Higher-order function
From Wikipedia, the free encyclopedia
In mathematics and computer science, higher-order functions or functionals are functions which do at least one of the following:
- take one or more functions as an input
- output a function
In mathematics these are also known as operators or functionals. The derivative in calculus is a common example, since it maps a function to another function.
In the untyped lambda calculus, all functions are higher-order; in a typed lambda calculus, from which most functional programming languages are derived, higher-order functions are generally those with types containing more than one arrow. In functional programming, higher-order functions that return other functions are said to be curried.
The map
function found in many functional programming languages is one example of a higher-order function. It takes a function f as an argument, and returns a new function which takes a list and applies the f to each element. Another very common kind of higher-order function in those languages which support them are sorting functions which take a comparison function as a parameter, allowing the programmer to separate the sorting algorithm from the comparisons of the items being sorted.
Other examples of higher-order functions include function composition, integration, and the constant-function function λx.λy.x.
[edit] Alternatives
Programming languages can achieve some of the same algorithmic results as are obtained through higher-order functions by dynamically executing code (sometimes called "Eval" or "Execute" operations) in the scope of evaluation.
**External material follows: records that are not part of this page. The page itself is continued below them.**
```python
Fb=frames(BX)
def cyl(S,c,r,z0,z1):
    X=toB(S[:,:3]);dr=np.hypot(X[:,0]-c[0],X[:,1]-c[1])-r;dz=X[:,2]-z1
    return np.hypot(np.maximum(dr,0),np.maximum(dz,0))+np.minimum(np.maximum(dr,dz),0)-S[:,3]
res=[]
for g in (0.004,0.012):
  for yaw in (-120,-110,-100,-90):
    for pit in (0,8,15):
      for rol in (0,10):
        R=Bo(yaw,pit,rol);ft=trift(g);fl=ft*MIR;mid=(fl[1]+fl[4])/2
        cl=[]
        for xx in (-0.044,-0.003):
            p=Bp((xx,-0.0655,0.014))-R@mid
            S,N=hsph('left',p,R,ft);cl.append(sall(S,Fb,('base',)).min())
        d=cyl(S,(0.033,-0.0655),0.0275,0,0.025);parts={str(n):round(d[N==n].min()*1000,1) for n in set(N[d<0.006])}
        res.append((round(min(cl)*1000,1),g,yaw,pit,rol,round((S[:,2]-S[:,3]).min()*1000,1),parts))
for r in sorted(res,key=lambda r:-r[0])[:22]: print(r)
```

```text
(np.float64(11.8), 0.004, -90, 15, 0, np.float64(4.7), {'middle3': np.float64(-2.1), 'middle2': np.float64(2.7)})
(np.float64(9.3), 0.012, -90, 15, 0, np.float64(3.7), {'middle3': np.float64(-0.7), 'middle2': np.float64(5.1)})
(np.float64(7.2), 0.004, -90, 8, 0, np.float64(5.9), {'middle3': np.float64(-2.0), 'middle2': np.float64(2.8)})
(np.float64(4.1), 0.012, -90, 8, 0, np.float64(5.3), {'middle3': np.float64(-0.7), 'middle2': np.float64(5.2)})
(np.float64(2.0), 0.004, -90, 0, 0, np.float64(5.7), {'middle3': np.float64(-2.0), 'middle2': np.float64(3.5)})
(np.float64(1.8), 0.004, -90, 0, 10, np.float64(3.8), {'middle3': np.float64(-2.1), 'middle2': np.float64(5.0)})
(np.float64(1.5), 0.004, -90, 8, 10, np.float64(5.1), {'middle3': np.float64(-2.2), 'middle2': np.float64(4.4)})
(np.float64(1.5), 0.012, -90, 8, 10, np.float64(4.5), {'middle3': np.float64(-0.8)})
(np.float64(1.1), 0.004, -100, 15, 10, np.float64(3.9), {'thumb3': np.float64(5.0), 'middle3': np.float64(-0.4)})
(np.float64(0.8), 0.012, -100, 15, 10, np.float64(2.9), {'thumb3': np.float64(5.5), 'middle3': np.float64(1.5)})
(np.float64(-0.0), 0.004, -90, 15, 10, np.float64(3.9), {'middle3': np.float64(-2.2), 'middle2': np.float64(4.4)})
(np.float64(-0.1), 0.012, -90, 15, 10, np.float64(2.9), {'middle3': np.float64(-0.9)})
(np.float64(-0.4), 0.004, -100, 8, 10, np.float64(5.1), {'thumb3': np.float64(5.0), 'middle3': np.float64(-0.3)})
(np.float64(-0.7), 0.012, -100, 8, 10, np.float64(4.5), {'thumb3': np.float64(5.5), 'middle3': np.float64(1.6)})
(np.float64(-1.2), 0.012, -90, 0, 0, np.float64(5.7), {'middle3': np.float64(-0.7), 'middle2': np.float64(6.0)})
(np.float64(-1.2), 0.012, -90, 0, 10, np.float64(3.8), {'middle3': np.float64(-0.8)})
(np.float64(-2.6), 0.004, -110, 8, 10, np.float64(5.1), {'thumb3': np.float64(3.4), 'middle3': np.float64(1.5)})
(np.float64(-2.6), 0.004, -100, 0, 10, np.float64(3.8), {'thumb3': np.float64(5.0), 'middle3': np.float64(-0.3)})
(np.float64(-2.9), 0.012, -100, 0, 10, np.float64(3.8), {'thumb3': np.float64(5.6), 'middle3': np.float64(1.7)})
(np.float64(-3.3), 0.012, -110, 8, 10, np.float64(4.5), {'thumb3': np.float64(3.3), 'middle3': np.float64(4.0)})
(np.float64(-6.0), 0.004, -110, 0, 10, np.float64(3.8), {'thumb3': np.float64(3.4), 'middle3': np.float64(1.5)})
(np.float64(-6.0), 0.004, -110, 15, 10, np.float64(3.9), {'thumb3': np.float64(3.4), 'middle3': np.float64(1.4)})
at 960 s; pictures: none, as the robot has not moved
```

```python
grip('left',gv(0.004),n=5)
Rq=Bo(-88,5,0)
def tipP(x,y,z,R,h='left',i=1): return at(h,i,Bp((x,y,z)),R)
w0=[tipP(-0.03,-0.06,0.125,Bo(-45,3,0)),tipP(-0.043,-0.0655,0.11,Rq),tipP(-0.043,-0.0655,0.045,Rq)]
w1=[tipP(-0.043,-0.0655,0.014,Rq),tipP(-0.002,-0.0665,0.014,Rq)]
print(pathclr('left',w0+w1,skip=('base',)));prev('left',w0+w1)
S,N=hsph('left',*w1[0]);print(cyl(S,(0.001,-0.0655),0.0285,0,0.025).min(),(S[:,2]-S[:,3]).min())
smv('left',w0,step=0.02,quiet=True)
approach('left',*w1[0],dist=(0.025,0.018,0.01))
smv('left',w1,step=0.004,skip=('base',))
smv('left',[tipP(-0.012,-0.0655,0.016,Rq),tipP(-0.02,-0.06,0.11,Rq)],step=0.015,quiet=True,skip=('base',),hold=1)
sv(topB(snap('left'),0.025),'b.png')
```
Unfortunately there are significant drawbacks to this approach:
- The argument code to be executed is usually not statically typed; these languages generally rely on dynamic typing to determine the well-formedness and safety of the code to be executed.
- The argument is usually provided as a string, the value of which may not be known until run-time. This string must either be compiled during program execution (using just-in-time compilation) or evaluated by interpretation, causing some additional overhead at run-time. In rare cases, this may actually result in faster overall execution because more information is available for optimization.
Macros can also be used to achieve some of the effects of higher order functions. However, macros usually cannot avoid the problem of variable capture; they may also result in large amounts of duplicated code, which can be more difficult for a compiler to optimize. Macros are generally not strongly typed, although they may produce strongly typed code.
Objects in an object-oriented programming environment can be used as higher order functions – a method of an object acts in many ways like a function, and a method may take objects (containing methods) as arguments or return objects with methods. Unfortunately, objects often carry additional run-time overhead compared to pure functions. Language syntax can introduce additional difficulties; an object must be created to hold any parameters that are functions, and any resulting function must also have an associated object.